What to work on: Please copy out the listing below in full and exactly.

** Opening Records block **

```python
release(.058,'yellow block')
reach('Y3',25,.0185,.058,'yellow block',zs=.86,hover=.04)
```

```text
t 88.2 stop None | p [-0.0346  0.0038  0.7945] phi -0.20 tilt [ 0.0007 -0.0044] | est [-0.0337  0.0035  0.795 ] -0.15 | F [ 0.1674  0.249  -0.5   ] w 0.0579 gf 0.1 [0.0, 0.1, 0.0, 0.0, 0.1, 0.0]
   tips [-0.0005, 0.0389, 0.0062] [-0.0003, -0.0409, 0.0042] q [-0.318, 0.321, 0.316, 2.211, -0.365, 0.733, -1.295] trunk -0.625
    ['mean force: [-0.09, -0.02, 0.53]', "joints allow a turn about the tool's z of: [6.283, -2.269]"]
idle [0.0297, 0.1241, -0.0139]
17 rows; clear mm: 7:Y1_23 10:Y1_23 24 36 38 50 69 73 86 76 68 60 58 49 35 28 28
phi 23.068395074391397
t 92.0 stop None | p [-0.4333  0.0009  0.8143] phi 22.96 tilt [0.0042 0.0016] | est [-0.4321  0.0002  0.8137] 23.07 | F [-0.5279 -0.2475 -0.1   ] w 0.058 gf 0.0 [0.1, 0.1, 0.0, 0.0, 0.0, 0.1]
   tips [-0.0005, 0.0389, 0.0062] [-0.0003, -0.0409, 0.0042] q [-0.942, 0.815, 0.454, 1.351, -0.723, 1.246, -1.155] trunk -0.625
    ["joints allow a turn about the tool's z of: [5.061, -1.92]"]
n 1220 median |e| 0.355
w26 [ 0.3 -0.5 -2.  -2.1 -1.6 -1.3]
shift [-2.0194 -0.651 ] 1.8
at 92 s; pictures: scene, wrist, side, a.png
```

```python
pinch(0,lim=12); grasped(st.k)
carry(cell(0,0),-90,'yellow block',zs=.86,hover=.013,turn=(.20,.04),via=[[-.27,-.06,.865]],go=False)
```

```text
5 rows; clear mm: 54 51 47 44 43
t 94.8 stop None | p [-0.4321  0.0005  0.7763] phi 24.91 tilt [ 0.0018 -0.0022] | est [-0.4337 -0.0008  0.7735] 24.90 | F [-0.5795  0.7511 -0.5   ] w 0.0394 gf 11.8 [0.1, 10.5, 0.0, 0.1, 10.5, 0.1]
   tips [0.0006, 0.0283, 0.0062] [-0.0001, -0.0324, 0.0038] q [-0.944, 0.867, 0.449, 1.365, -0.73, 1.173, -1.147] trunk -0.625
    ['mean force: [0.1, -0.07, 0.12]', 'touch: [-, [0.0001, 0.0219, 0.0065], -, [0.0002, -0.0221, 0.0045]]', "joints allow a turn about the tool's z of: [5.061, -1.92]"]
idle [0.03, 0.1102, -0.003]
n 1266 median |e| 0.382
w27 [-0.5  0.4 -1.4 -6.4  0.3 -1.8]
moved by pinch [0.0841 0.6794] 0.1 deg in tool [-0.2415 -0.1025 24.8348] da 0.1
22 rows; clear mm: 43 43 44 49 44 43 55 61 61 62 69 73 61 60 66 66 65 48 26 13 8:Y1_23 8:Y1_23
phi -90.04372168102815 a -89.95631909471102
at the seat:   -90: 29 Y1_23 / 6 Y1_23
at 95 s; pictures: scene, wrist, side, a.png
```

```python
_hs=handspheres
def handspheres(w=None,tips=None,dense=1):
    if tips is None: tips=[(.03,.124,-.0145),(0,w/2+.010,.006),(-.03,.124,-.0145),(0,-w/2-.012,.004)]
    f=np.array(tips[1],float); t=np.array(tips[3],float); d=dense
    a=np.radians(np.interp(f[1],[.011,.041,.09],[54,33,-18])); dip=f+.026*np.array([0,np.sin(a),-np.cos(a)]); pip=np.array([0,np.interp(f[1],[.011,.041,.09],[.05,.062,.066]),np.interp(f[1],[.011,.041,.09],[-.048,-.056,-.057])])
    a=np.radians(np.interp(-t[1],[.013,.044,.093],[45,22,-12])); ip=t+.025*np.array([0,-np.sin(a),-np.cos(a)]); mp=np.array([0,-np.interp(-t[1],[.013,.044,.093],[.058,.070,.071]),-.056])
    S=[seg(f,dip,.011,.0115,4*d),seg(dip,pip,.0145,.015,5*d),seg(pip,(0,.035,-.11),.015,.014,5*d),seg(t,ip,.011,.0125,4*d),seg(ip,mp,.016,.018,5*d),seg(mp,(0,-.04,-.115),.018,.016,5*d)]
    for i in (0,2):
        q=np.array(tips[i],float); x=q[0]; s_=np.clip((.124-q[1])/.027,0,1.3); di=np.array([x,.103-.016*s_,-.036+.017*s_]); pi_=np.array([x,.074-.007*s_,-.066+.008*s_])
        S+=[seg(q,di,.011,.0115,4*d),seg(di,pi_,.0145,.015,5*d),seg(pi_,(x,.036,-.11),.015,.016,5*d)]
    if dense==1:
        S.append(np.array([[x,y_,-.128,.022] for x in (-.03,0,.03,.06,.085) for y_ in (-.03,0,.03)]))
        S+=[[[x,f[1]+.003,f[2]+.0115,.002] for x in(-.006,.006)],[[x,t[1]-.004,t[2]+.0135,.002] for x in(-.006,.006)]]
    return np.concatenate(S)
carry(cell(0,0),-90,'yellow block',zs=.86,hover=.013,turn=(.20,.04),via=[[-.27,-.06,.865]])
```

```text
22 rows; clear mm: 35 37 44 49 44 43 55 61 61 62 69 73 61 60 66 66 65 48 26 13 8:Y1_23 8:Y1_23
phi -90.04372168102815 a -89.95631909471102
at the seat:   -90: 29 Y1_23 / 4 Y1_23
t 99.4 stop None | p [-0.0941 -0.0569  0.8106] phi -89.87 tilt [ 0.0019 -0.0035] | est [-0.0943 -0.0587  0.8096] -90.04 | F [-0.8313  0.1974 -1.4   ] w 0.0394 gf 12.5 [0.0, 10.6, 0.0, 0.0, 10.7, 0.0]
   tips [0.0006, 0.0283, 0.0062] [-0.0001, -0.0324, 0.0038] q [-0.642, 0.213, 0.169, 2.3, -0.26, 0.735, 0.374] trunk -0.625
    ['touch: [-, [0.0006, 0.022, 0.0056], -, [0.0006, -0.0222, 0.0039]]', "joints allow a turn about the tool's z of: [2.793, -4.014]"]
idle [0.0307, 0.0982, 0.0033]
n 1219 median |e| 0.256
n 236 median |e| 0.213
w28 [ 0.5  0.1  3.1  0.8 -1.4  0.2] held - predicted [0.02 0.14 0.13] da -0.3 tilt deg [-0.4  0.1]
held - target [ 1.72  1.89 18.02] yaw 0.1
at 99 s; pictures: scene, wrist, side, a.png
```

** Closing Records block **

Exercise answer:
```python
release(.058,'yellow block')
reach('Y3',25,.0185,.058,'yellow block',zs=.86,hover=.04)
```

```text
t 88.2 stop None | p [-0.0346  0.0038  0.7945] phi -0.20 tilt [ 0.0007 -0.0044] | est [-0.0337  0.0035  0.795 ] -0.15 | F [ 0.1674  0.249  -0.5   ] w 0.0579 gf 0.1 [0.0, 0.1, 0.0, 0.0, 0.1, 0.0]
   tips [-0.0005, 0.0389, 0.0062] [-0.0003, -0.0409, 0.0042] q [-0.318, 0.321, 0.316, 2.211, -0.365, 0.733, -1.295] trunk -0.625
    ['mean force: [-0.09, -0.02, 0.53]', "joints allow a turn about the tool's z of: [6.283, -2.269]"]
idle [0.0297, 0.1241, -0.0139]
17 rows; clear mm: 7:Y1_23 10:Y1_23 24 36 38 50 69 73 86 76 68 60 58 49 35 28 28
phi 23.068395074391397
t 92.0 stop None | p [-0.4333  0.0009  0.8143] phi 22.96 tilt [0.0042 0.0016] | est [-0.4321  0.0002  0.8137] 23.07 | F [-0.5279 -0.2475 -0.1   ] w 0.058 gf 0.0 [0.1, 0.1, 0.0, 0.0, 0.0, 0.1]
   tips [-0.0005, 0.0389, 0.0062] [-0.0003, -0.0409, 0.0042] q [-0.942, 0.815, 0.454, 1.351, -0.723, 1.246, -1.155] trunk -0.625
    ["joints allow a turn about the tool's z of: [5.061, -1.92]"]
n 1220 median |e| 0.355
w26 [ 0.3 -0.5 -2.  -2.1 -1.6 -1.3]
shift [-2.0194 -0.651 ] 1.8
at 92 s; pictures: scene, wrist, side, a.png
```

```python
pinch(0,lim=12); grasped(st.k)
carry(cell(0,0),-90,'yellow block',zs=.86,hover=.013,turn=(.20,.04),via=[[-.27,-.06,.865]],go=False)
```

```text
5 rows; clear mm: 54 51 47 44 43
t 94.8 stop None | p [-0.4321  0.0005  0.7763] phi 24.91 tilt [ 0.0018 -0.0022] | est [-0.4337 -0.0008  0.7735] 24.90 | F [-0.5795  0.7511 -0.5   ] w 0.0394 gf 11.8 [0.1, 10.5, 0.0, 0.1, 10.5, 0.1]
   tips [0.0006, 0.0283, 0.0062] [-0.0001, -0.0324, 0.0038] q [-0.944, 0.867, 0.449, 1.365, -0.73, 1.173, -1.147] trunk -0.625
    ['mean force: [0.1, -0.07, 0.12]', 'touch: [-, [0.0001, 0.0219, 0.0065], -, [0.0002, -0.0221, 0.0045]]', "joints allow a turn about the tool's z of: [5.061, -1.92]"]
idle [0.03, 0.1102, -0.003]
n 1266 median |e| 0.382
w27 [-0.5  0.4 -1.4 -6.4  0.3 -1.8]
moved by pinch [0.0841 0.6794] 0.1 deg in tool [-0.2415 -0.1025 24.8348] da 0.1
22 rows; clear mm: 43 43 44 49 44 43 55 61 61 62 69 73 61 60 66 66 65 48 26 13 8:Y1_23 8:Y1_23
phi -90.04372168102815 a -89.95631909471102
at the seat:   -90: 29 Y1_23 / 6 Y1_23
at 95 s; pictures: scene, wrist, side, a.png
```

```python
_hs=handspheres
def handspheres(w=None,tips=None,dense=1):
    if tips is None: tips=[(.03,.124,-.0145),(0,w/2+.010,.006),(-.03,.124,-.0145),(0,-w/2-.012,.004)]
    f=np.array(tips[1],float); t=np.array(tips[3],float); d=dense
    a=np.radians(np.interp(f[1],[.011,.041,.09],[54,33,-18])); dip=f+.026*np.array([0,np.sin(a),-np.cos(a)]); pip=np.array([0,np.interp(f[1],[.011,.041,.09],[.05,.062,.066]),np.interp(f[1],[.011,.041,.09],[-.048,-.056,-.057])])
    a=np.radians(np.interp(-t[1],[.013,.044,.093],[45,22,-12])); ip=t+.025*np.array([0,-np.sin(a),-np.cos(a)]); mp=np.array([0,-np.interp(-t[1],[.013,.044,.093],[.058,.070,.071]),-.056])
    S=[seg(f,dip,.011,.0115,4*d),seg(dip,pip,.0145,.015,5*d),seg(pip,(0,.035,-.11),.015,.014,5*d),seg(t,ip,.011,.0125,4*d),seg(ip,mp,.016,.018,5*d),seg(mp,(0,-.04,-.115),.018,.016,5*d)]
    for i in (0,2):
        q=np.array(tips[i],float); x=q[0]; s_=np.clip((.124-q[1])/.027,0,1.3); di=np.array([x,.103-.016*s_,-.036+.017*s_]); pi_=np.array([x,.074-.007*s_,-.066+.008*s_])
        S+=[seg(q,di,.011,.0115,4*d),seg(di,pi_,.0145,.015,5*d),seg(pi_,(x,.036,-.11),.015,.016,5*d)]
    if dense==1:
        S.append(np.array([[x,y_,-.128,.022] for x in (-.03,0,.03,.06,.085) for y_ in (-.03,0,.03)]))
        S+=[[[x,f[1]+.003,f[2]+.0115,.002] for x in(-.006,.006)],[[x,t[1]-.004,t[2]+.0135,.002] for x in(-.006,.006)]]
    return np.concatenate(S)
carry(cell(0,0),-90,'yellow block',zs=.86,hover=.013,turn=(.20,.04),via=[[-.27,-.06,.865]])
```

```text
22 rows; clear mm: 35 37 44 49 44 43 55 61 61 62 69 73 61 60 66 66 65 48 26 13 8:Y1_23 8:Y1_23
phi -90.04372168102815 a -89.95631909471102
at the seat:   -90: 29 Y1_23 / 4 Y1_23
t 99.4 stop None | p [-0.0941 -0.0569  0.8106] phi -89.87 tilt [ 0.0019 -0.0035] | est [-0.0943 -0.0587  0.8096] -90.04 | F [-0.8313  0.1974 -1.4   ] w 0.0394 gf 12.5 [0.0, 10.6, 0.0, 0.0, 10.7, 0.0]
   tips [0.0006, 0.0283, 0.0062] [-0.0001, -0.0324, 0.0038] q [-0.642, 0.213, 0.169, 2.3, -0.26, 0.735, 0.374] trunk -0.625
    ['touch: [-, [0.0006, 0.022, 0.0056], -, [0.0006, -0.0222, 0.0039]]', "joints allow a turn about the tool's z of: [2.793, -4.014]"]
idle [0.0307, 0.0982, 0.0033]
n 1219 median |e| 0.256
n 236 median |e| 0.213
w28 [ 0.5  0.1  3.1  0.8 -1.4  0.2] held - predicted [0.02 0.14 0.13] da -0.3 tilt deg [-0.4  0.1]
held - target [ 1.72  1.89 18.02] yaw 0.1
at 99 s; pictures: scene, wrist, side, a.png
```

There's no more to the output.